Mit „Vipassana“, welches schon vor mehreren Wochen bei YouTube veröffentlicht wurde und seitdem bei mir hoch und runter läuft (sofern es das Datenvolumen auf dem Handy mal zulässt), wird „One With The Universe“ eröffnet. Meeresrauschen und sanfte Gitarrenklänge leiten den Song ein und spiegeln die Schaffenspause so perfekt wider. Doch dann packt das Riffmonster erbarmungslos zu. Hier setzen sich herzergreifende Riffs und massive Soundwände gegenseitig die Krone auf.
Mit einer gesellschaftskritischen Rede beginnt „Sad Guru Returns“. Und genauso sad klingt dieses Stück, welches übrigens komplett ohne Gesang auskommt, auch. Schwerfällig, verträumt, bequem und trotzdem zerstörerisch. Halt genau der Zustand, in dem sich die Welt im Moment befindet. Ursprünglich wollte ich erst „unsere“ Welt schreiben, doch sind wir es doch, die diesen Planeten gerade vollends zerstören.
Viel himmlischer geht es da schon mit „Glorious Daze“ weiter. Natürlich darf auf einer neuen SAMSARA BLUES EXPERIMENT-Platte nicht der Sound einer Sitar fehlen. Dieser Klang gibt dem ganzen Song von Beginn an eine friedliche und ausgeglichene Stimmung mit auf den Weg. Als ich vom Groove komplett gepackt bin, gesellt sich plötzlich noch eine Orgel hinzu und berauscht mich mit feinstem psychedelischen Blues-Einschlag.

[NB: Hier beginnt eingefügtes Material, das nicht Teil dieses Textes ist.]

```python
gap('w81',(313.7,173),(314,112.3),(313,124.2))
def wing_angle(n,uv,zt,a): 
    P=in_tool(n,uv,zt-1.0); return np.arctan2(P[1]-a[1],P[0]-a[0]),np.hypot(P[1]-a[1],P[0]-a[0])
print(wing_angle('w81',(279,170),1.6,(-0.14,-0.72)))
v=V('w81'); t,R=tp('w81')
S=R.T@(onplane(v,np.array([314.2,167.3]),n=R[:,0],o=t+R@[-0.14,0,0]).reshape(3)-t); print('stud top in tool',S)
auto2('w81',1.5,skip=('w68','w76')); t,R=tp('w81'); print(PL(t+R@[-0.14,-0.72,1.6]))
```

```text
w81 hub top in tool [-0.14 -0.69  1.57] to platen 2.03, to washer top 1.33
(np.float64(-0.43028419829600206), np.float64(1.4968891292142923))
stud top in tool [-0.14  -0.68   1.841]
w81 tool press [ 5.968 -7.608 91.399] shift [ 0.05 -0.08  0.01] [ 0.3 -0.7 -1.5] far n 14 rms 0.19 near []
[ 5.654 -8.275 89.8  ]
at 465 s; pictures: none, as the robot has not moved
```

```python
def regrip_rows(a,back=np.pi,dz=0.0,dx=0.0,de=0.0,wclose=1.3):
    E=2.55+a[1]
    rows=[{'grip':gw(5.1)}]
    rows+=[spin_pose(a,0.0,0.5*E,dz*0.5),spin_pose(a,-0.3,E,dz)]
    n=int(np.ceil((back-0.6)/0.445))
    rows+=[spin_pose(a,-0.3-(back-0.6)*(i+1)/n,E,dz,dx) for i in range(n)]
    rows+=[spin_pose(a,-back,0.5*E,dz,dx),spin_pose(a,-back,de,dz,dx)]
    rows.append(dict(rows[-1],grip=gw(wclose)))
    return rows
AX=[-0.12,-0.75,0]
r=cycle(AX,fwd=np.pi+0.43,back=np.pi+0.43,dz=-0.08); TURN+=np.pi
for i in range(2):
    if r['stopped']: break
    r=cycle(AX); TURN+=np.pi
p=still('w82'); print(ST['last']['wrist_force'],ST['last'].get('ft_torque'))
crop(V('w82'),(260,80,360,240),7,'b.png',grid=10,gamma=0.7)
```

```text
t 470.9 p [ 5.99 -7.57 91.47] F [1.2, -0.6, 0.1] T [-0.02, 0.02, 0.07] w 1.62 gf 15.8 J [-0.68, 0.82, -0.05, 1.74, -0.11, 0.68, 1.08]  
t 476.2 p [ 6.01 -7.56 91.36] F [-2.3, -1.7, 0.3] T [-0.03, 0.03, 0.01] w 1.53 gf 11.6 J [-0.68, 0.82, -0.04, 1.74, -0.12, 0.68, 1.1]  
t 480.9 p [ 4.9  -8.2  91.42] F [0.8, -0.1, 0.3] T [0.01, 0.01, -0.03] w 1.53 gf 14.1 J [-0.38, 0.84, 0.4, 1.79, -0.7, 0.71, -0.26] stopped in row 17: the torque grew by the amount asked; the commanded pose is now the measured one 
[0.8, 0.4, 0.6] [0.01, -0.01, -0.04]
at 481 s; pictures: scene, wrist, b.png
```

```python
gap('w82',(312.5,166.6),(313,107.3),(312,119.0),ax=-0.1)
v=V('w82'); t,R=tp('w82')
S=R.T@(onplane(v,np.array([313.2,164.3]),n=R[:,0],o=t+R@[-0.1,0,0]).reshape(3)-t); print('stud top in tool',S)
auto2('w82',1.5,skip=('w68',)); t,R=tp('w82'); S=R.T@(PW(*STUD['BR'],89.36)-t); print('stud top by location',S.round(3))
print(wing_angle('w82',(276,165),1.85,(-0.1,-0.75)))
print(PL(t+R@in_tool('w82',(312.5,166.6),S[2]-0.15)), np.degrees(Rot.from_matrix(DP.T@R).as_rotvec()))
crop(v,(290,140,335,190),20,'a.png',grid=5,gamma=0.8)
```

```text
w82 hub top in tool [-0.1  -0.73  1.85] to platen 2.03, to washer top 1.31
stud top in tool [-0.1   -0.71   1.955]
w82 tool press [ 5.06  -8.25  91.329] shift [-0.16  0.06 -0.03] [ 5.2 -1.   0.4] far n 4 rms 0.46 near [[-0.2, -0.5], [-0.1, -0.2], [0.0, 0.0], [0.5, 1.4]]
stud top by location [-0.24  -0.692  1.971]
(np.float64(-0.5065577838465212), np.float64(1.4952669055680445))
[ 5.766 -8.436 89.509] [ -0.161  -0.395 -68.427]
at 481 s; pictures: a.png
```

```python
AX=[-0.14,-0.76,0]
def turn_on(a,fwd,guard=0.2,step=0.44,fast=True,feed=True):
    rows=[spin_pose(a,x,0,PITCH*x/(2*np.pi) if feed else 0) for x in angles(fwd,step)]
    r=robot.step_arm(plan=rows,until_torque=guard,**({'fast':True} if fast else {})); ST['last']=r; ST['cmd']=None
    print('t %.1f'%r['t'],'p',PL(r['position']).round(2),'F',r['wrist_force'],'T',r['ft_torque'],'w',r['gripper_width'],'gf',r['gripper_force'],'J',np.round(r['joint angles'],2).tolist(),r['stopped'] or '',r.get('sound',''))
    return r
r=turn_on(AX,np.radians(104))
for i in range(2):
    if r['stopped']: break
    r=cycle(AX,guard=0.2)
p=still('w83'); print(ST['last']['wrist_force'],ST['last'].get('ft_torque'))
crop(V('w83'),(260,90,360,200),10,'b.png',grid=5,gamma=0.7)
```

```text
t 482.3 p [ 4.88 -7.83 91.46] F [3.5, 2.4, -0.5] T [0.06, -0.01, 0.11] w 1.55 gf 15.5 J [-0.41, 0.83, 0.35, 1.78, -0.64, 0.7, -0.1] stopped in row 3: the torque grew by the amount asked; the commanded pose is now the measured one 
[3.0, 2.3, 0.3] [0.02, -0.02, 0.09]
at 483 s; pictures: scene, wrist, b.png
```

Dass die Hauptstädter schon immer eine Vorliebe für überlange Songs haben, sollte ja so manch einem schon bekannt sein. Doch gibt es eigentlich einen überlangen Song? Solange die Band am Ende auf den Punkt kommt, kann sie von mir aus eine Stunde an einem Song werkeln (siehe SLEEP – „Dopesmoker“). Der Titelsong des Albums besteht dieses Kriterium mit Bravour! Und das ohne auch nur eine Sekunde der 15 Minuten langweilig zu werden. Nein, der Spannungsbogen wird konstant hochgehalten.
Nachdem ich mich eigentlich schon damit abgefunden habe, dass nach „Glorious Daze“ gleich noch ein Instrumental folgt, werde ich von Christian Peters überrascht. Ganze 9 Minuten dauert es, ehe er sich dann doch mal ein Herz fasst und seine Stimme zum Besten gibt. Jene ist übrigens äußerst besonders. Er ist absolut kein Opernsänger! Vielmehr erinnert es an „gelangweilten“ Sprechgesang. Das ist aber keinesfalls negativ gemeint, denn in Verbindung mit lebhaften Gitarren-, Orgel- und Bassspuren sorgt das für die perfekte Ausgeglichenheit. Durch diesen Aspekt werden die Berliner in der Stoner/Doom-Szene wahrscheinlich auch nicht so abgefeiert, wie beispielsweise RED FANG oder TRUCKFIGHTERS. Es gibt einfach keine Gesangsparts, die einen extrem zum Mitgröhlen einladen. Das würde allerdings auch das ganze Gerüst, welches vorher musikalisch geschaffen wurde, ins wanken bringen.
„Eastern Sun & Western Moon“ beginnt mit einem klassischen Stoner-Riff und wird von Takt zu Takt psychedelischer. Als nahezu die komplette Psychedelik erschöpft zu sein scheint, setzt die doomige Walze ein und beseitigt die letzten Hindernisse.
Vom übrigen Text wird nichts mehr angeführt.